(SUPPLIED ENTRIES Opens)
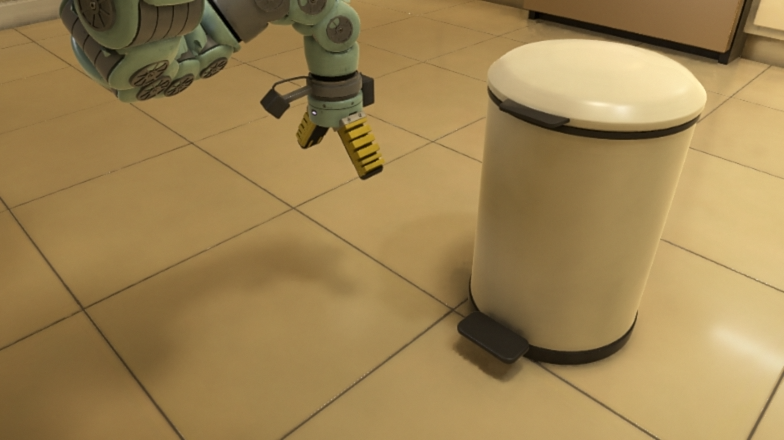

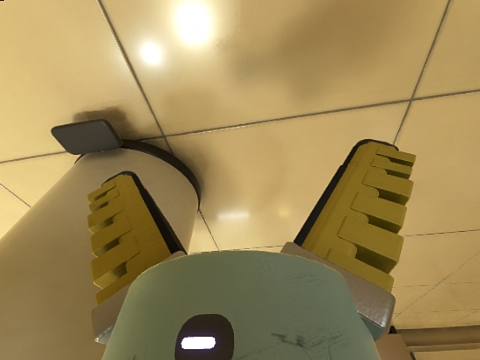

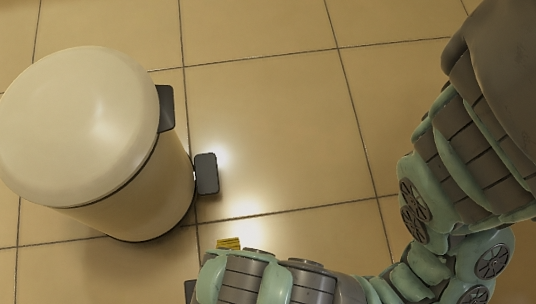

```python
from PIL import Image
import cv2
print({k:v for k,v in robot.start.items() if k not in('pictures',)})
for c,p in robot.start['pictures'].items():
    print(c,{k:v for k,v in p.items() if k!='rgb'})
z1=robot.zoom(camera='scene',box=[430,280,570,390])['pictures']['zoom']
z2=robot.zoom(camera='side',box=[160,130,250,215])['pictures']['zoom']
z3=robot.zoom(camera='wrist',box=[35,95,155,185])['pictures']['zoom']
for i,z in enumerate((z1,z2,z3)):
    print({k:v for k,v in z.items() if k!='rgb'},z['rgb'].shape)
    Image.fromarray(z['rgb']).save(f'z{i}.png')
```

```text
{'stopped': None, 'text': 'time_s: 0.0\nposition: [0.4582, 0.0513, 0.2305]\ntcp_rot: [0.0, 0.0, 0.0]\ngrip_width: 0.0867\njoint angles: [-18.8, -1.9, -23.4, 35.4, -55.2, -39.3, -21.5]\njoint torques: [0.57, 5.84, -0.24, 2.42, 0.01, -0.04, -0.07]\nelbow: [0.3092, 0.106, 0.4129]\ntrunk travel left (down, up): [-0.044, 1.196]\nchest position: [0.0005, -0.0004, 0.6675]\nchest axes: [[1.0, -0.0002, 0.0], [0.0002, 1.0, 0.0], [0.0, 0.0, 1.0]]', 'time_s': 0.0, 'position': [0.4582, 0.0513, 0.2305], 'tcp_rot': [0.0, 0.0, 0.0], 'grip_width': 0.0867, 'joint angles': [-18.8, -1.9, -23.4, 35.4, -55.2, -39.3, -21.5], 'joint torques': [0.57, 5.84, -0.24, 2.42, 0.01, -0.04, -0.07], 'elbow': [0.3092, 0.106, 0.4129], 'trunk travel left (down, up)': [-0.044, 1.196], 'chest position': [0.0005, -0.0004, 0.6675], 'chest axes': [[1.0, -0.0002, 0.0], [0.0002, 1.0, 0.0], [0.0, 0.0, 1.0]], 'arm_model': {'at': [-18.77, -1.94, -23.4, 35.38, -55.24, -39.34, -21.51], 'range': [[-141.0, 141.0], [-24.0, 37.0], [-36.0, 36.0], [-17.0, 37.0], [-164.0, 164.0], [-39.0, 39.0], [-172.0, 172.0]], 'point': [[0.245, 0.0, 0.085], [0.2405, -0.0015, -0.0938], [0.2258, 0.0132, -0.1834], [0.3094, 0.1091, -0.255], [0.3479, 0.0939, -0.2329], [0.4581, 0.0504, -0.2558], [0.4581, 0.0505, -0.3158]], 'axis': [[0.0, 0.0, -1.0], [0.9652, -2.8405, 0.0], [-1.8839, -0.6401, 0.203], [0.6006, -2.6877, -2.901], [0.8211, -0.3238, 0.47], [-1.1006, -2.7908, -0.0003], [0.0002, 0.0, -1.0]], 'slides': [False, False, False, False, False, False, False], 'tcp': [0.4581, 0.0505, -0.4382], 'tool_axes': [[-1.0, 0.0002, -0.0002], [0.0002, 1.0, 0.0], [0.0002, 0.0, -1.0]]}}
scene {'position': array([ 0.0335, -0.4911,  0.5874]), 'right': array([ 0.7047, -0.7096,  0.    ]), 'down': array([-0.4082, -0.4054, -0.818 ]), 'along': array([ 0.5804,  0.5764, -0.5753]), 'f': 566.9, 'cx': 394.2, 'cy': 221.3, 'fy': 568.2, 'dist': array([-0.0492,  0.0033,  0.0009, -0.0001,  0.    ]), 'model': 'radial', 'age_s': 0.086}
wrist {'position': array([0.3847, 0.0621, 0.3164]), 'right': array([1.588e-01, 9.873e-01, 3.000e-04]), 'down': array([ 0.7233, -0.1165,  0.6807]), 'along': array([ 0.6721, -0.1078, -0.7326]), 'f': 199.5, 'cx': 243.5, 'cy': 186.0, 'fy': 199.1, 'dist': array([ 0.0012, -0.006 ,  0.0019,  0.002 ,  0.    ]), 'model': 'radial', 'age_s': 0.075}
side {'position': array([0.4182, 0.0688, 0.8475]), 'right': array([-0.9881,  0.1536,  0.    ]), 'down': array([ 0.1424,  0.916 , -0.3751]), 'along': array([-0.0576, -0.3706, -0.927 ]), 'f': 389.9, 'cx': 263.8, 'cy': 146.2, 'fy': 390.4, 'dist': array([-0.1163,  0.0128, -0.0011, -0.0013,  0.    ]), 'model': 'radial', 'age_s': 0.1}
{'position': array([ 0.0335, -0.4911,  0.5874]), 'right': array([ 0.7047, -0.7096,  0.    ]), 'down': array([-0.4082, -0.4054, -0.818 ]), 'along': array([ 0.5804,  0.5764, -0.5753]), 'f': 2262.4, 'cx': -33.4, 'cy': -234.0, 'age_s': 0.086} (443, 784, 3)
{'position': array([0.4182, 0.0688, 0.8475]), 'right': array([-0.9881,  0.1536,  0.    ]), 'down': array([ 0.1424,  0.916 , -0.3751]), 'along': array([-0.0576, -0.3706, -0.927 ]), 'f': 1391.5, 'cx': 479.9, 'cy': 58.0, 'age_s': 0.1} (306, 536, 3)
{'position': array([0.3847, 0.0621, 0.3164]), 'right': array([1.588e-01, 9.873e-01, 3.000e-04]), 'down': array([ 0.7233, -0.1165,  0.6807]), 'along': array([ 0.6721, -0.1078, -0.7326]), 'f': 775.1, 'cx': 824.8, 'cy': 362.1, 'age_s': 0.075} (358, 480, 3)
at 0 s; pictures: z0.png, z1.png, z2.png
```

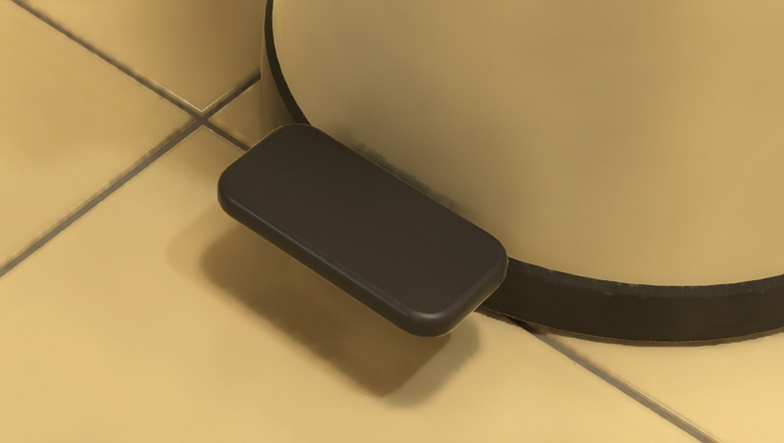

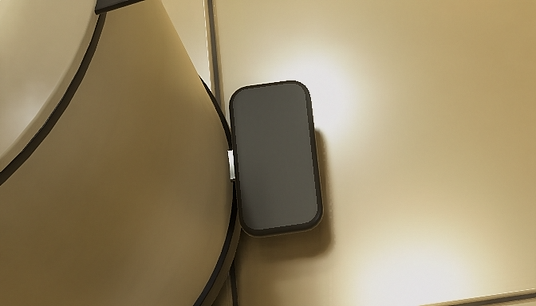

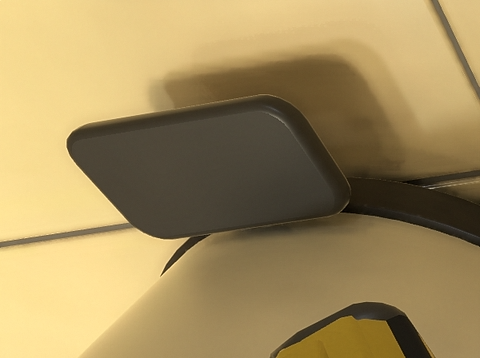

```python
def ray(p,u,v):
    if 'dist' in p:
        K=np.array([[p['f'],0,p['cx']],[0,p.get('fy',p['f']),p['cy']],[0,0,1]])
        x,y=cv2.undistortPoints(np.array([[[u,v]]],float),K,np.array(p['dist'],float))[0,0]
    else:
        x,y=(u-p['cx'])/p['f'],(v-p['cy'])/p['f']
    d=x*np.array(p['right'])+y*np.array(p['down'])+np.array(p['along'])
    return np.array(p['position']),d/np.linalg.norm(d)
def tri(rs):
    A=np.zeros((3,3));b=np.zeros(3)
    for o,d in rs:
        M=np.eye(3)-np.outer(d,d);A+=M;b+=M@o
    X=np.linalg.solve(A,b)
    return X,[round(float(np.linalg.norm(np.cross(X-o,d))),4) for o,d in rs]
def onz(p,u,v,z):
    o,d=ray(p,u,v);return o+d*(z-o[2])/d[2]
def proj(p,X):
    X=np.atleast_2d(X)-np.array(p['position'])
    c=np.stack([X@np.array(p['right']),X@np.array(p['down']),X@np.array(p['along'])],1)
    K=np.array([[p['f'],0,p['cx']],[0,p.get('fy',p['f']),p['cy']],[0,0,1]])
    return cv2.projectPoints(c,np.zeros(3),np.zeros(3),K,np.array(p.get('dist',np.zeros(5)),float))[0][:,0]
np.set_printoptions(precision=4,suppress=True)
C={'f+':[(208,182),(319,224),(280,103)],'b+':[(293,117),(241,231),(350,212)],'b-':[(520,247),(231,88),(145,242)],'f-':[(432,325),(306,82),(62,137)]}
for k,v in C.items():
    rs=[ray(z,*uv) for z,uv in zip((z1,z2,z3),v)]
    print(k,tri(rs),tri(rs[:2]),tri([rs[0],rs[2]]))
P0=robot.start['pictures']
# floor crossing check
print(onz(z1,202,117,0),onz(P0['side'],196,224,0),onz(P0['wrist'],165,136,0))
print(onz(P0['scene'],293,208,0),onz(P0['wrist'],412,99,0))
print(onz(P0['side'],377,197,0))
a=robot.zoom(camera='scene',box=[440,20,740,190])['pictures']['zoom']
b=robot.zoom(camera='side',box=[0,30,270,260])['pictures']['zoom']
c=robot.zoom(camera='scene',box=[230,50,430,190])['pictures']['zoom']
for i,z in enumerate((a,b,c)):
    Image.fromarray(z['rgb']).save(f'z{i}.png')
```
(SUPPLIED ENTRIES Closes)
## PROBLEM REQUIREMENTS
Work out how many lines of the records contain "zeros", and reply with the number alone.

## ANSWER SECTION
2